Joseph Cohen was a painter who lived in a kind of warehouse in which he kept very little furniture and an old bathtub that sat peculiarly in the middle of the floor. The floor was always soiled with dirt and screws and the painter had never bothered to clean it since moving into the warehouse. Also were many canvases and a great spotlight which shined from far behind him as he moved animatedly, painting the shadows of objects he had set upon a small table. The shadows would appear on the wall behind the table. There were no other lights in the warehouse. Rather than painting the shadows themselves he painted the images he imagined they represented. The shadows of the objects would seem to interact with each other, led by the movements of his own less dark shadow which would seem to instigate their interactions. He slept on a cot at night with a pillow of soiled clothes. And despite his recent but quite minor success as a painter he never considered modifying anything in the warehouse.
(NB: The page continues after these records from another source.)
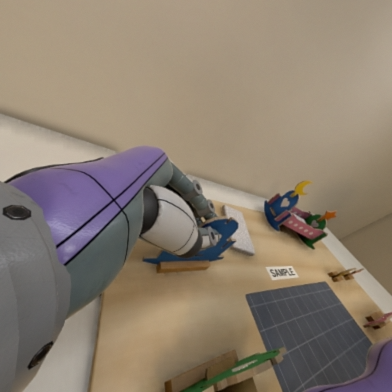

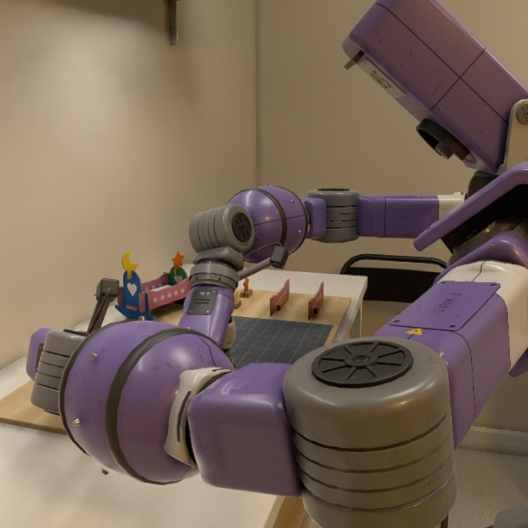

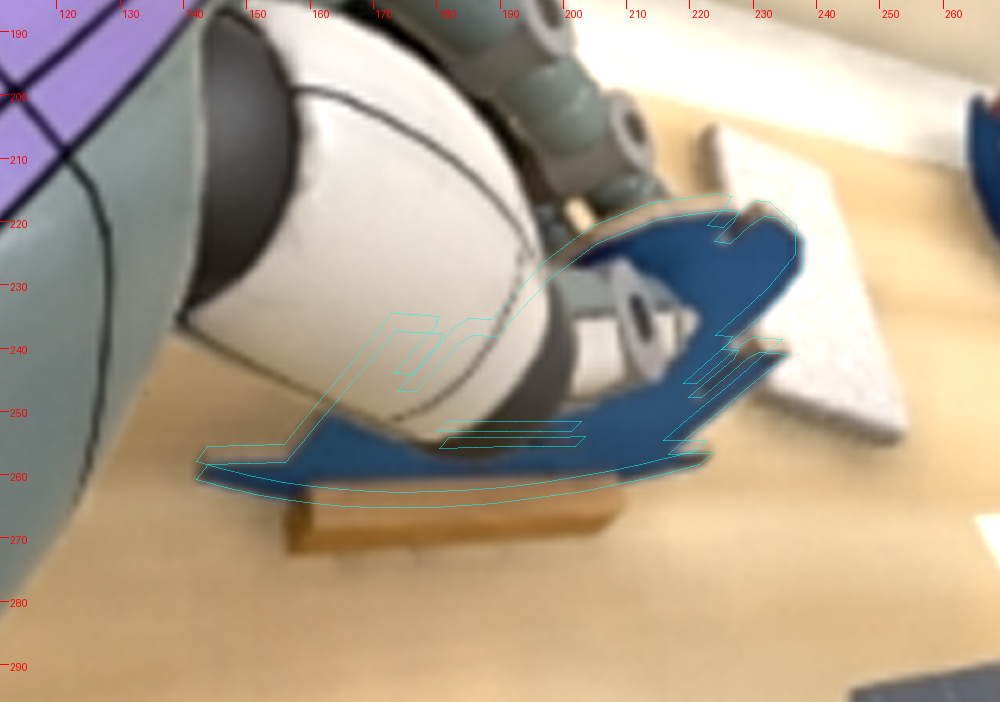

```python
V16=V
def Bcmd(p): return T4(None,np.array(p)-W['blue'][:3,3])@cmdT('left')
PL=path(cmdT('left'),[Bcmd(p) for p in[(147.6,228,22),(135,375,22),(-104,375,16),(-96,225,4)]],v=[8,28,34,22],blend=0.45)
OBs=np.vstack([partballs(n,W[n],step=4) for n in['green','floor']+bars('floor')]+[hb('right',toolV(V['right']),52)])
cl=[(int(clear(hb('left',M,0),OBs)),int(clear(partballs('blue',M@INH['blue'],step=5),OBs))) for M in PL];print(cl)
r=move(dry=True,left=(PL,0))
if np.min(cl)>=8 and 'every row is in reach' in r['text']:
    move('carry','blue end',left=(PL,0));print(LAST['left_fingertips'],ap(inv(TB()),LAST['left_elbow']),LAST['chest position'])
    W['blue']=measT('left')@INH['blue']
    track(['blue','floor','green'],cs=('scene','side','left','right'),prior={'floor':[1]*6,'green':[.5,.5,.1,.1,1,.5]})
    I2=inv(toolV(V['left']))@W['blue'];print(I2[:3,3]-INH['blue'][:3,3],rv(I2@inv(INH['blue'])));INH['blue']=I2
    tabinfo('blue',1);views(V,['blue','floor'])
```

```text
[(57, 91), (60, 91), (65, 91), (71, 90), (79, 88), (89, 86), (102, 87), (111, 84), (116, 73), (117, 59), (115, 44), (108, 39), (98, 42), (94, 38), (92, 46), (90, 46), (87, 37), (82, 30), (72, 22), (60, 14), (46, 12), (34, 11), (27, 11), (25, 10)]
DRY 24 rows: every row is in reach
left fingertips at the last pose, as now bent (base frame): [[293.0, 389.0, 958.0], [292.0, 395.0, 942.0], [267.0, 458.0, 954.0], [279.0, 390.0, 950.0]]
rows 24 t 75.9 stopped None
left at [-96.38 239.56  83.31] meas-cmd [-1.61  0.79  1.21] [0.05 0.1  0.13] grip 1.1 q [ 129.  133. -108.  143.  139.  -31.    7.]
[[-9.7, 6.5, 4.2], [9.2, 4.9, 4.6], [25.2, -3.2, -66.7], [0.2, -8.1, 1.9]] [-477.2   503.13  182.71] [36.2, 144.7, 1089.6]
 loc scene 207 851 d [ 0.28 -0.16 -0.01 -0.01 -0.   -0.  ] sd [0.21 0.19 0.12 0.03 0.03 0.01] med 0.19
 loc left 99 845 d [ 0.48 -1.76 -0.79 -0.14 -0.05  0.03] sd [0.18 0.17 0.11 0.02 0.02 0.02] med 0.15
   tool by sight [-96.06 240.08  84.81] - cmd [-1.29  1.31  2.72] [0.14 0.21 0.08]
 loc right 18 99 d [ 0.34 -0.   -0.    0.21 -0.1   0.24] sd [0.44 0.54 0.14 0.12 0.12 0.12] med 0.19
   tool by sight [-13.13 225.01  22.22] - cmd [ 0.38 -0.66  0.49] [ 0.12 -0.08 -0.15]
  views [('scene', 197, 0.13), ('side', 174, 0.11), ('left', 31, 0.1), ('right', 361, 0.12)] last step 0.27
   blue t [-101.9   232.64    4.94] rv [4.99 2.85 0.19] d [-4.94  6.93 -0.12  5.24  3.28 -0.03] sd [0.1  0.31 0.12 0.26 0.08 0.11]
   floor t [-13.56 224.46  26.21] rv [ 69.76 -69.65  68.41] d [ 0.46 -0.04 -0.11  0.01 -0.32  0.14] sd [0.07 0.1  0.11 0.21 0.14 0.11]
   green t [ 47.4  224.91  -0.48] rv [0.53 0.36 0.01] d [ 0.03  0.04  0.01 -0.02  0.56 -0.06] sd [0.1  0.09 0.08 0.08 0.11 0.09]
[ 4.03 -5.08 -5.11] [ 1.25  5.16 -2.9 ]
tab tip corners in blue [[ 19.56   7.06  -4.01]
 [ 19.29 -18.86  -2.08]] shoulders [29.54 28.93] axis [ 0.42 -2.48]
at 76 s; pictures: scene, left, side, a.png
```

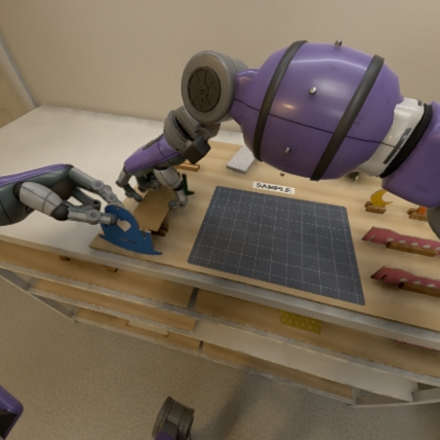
He often wished that he had built a great fire that burned of newspapers and old canvas. He dreamed of hanging all the objects he kept in the warehouse from a clothesline—gloves, shoes, shirts, a drinking glass, bottles of wine and a jug of brandy, and other such things—and putting them all before the fire which would, in his stead, lead them as a conductor of an orchestra, or perhaps as the music itself. The fire would cause their shadows to dance. Most of all he desired to place a special memento on the table. It was a clay head of a man, its expression demented. The eyes, hauntingly, seemed to focus on nothing whatsoever. The head's mouth was tautly drawn and described a frustrated despair. The nose was strong, but clearly asymmetrical. It had been painted bronze and thousands of fervid slices had been made with a fine blade to signify the head's helmet-like hair which came down unevenly, like a guillotine, over the eyebrows. Joseph's mother, now dead, had created the strange head in an art class when she was only fifteen. After uncovering it in the attic of his childhood, just before her death, Joseph became obsessed with it. At night he would dream of the shadows of the other objects dancing about the head and paying it homage. Unfortunately, Joseph's landlord forced him to keep a smoke detector, thus preventing him from building fires.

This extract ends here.